Je propose l'idée d'un contrat partenarial identifiant, pour chaque action, le porteur, les territoires et les publics cibles. Ce qui pose la question, complexe, de la gouvernance. Mais dès lors qu'il y a contractualisation, il faudra travailler en mode projet. Pour assurer la coordination et la solidarité financière, l'intercommunalité est l'échelon pertinent. Elle l'est aussi pour les transports. Pour la mise en oeuvre, c'est la commune, cellule de base, qui doit être privilégiée. Il faut des équipes techniques qualifiées, avec un soutien fort de l'ingénierie.
L'UDI, avec ses valeurs humanistes et centristes, a toujours considéré que la politique de la ville est essentielle pour construire la ville de demain. Sa complexité est aussi sa richesse. Elle doit allier l'accompagnement humain, le développement urbanistique et les services publics.
Surtout, gardons un regard attentif sur les territoires qui sont encore fragiles : ne les laissons pas de côté au nom d'un recentrage. (Applaudissements sur les bancs UDI-UC)
M. Jean-Pierre Plancade . - Merci Monsieur Dilain de votre initiative et de votre rappel historique. Je me souviens de l'enthousiasme qui nous soulevait au commencement et je veux souligner à quel point, sans des élus locaux volontaires, la politique de la ville se serait étiolée. Je suis en plein accord avec vous lorsque vous rappelez que l'humain et l'urbain doivent aller de concert.
Les inégalités demeurent, et nous en portons tous la responsabilité. Les chiffres sont parlants : une personne sur trois sous le seuil de pauvreté et un taux de chômage des jeunes deux fois plus élevé que la moyenne nationale, le renoncement aux soins devenu monnaie courante, avec 15 % de personnes sans couverture maladie complémentaire : ces écarts entament la cohésion nationale. Il est temps de redéfinir les contours de l'action publique. Certes, il y a eu des réussites, mais l'empilement des dispositifs a conduit au saupoudrage, au détriment des populations les plus fragiles. Il faut une volonté interministérielle affirmée ; rendre leurs lettres de noblesse aux associations dans la politique de la ville ; prendre en compte les zones rurales -d'où notre proposition de loi à venir sur l'égalité des territoires.
Nous avons le devoir impérieux de nous mobiliser. Dès le mois d'août, le Gouvernement a présenté sa feuille de route. Les emplois francs ? Oui car j'ai pu constater au Mirail, à Toulouse, que les entreprises se sont délocalisées avec leurs salariés dans la zone franche pour bénéficier des aides, mais sans y embaucher. Il faudra réformer la géographie des quartiers : nous nous réjouissons de la concertation engagée, mais attention à ne pas exclure brutalement certains quartiers. Il faudra aussi tenir compte de la capacité financière des communes.

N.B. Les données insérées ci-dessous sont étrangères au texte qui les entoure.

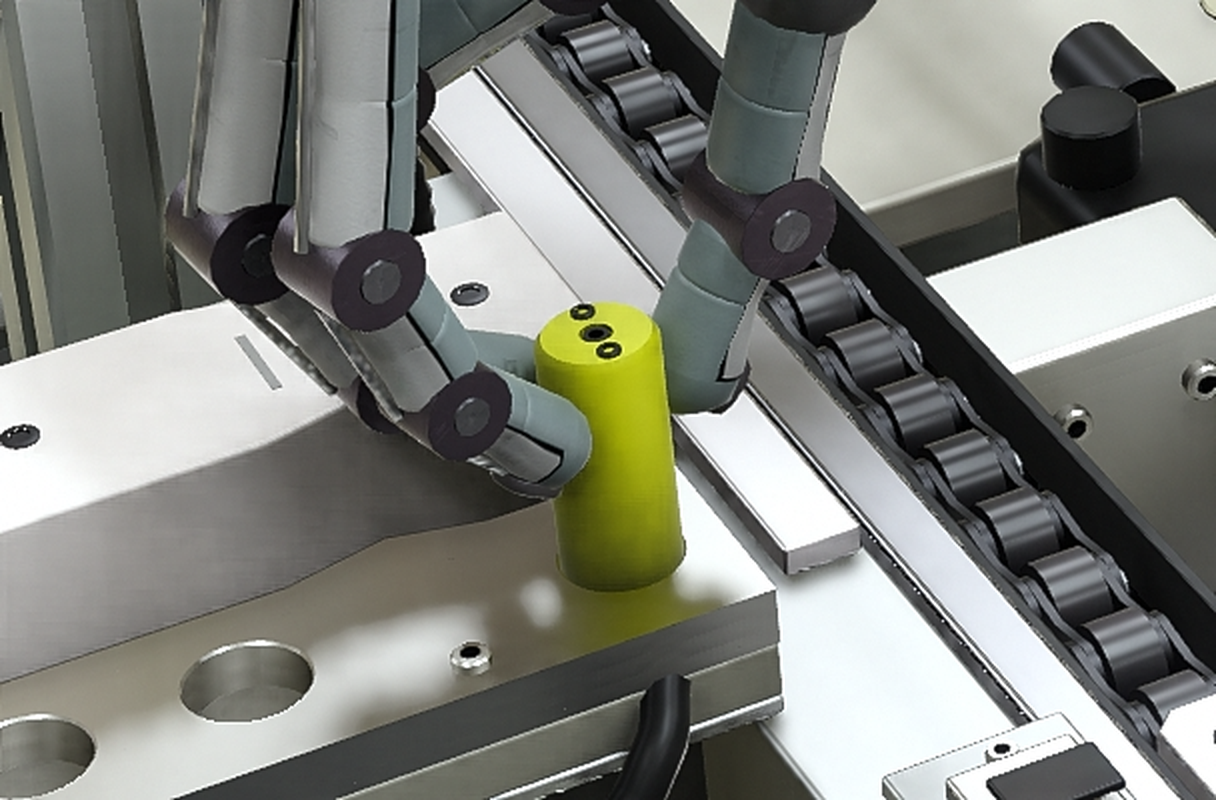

Intégrer les politiques de la ville nous donnera une vision plus globale, et évitera les ghettos. La Cour des comptes a dénoncé bien des insuffisances, en matière de services publics, d'éducation.

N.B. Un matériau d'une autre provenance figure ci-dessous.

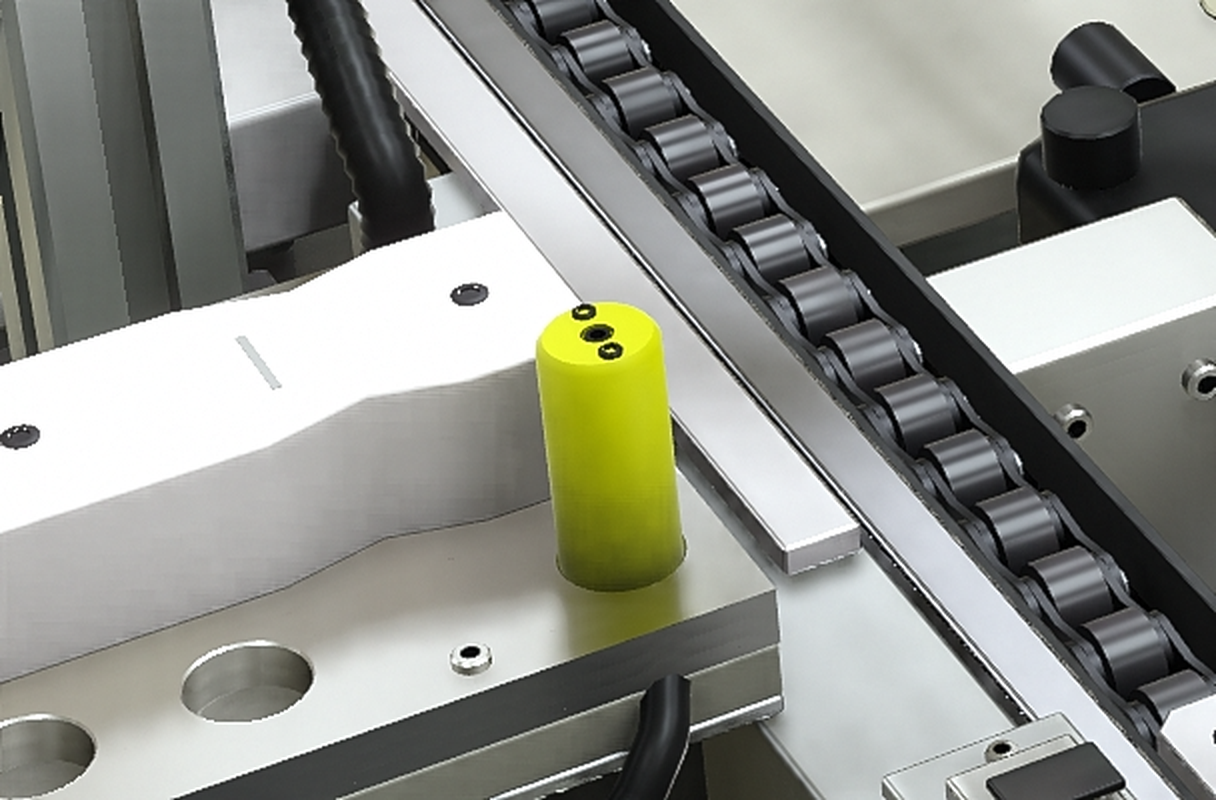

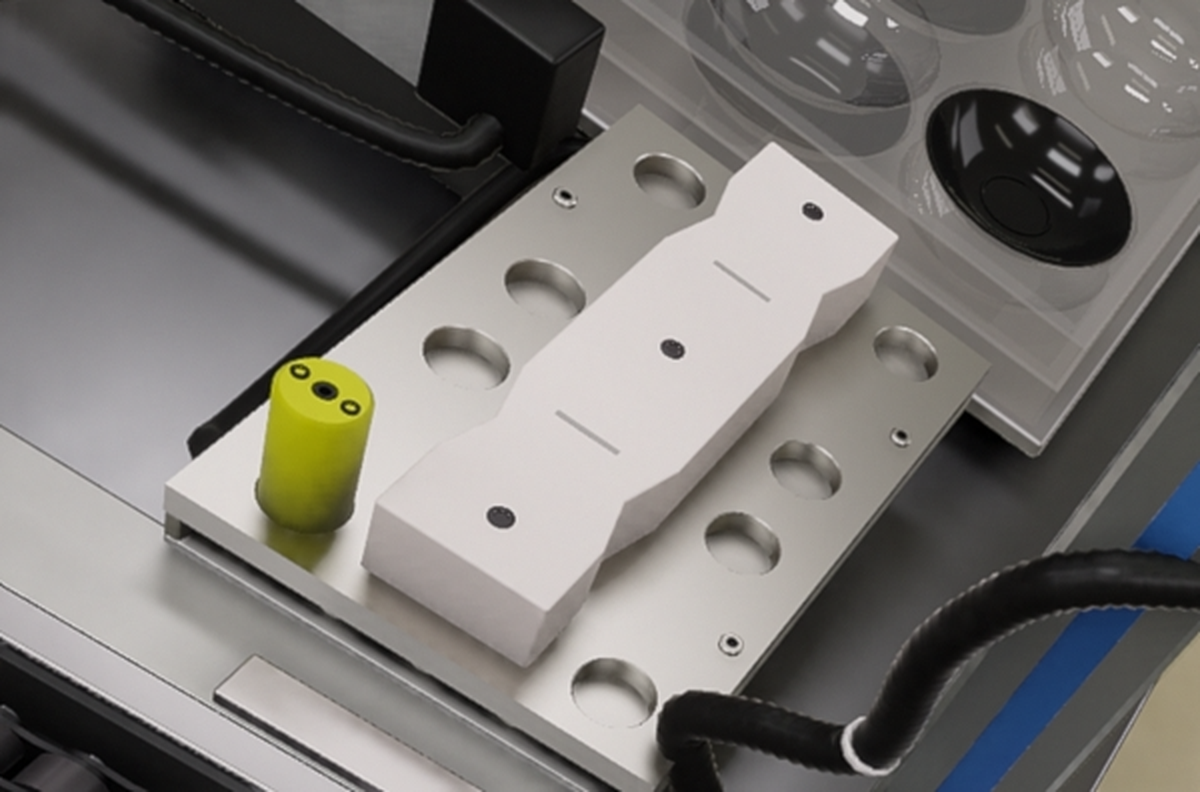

Vous avez engagé l'action avec les emplois d'avenir, les emplois francs, les zones de sécurité prioritaires. La Banque publique d'investissement (BPI) compte aussi, car il est des opportunités de création d'entreprises dans les quartiers.
Je veux insister sur la nécessité de la péréquation, dont l'insuffisance est avérée. Quelles sont, monsieur le ministre, vos orientations en ce sens ?
L'insertion ne réussit qu'avec une détermination locale forte : sans une véritable implication des élus, les moyens financiers ne remédient à rien. (Applaudissements sur les bancs du RDSE)
Mme Esther Benbassa . - Le rapport de la Cour des comptes et des chambres régionales constate qu'en dépit des efforts publics, le handicap des quartiers persistent. La Cour l'attribue à un dysfonctionnement de l'interministériel et de la relation entre l'État et les collectivités territoriales.
Dans les quartiers, le nombre de personnes vivant sous le seuil de pauvreté explose. La pauvreté touche particulièrement les jeunes, durement frappés par le chômage, de même que les seniors et les femmes. Échec scolaire, déserts culturels, manque de transports... je n'y reviens pas. Sans parler de la discrimination liée à l'origine, à la nationalité, à la couleur de peau.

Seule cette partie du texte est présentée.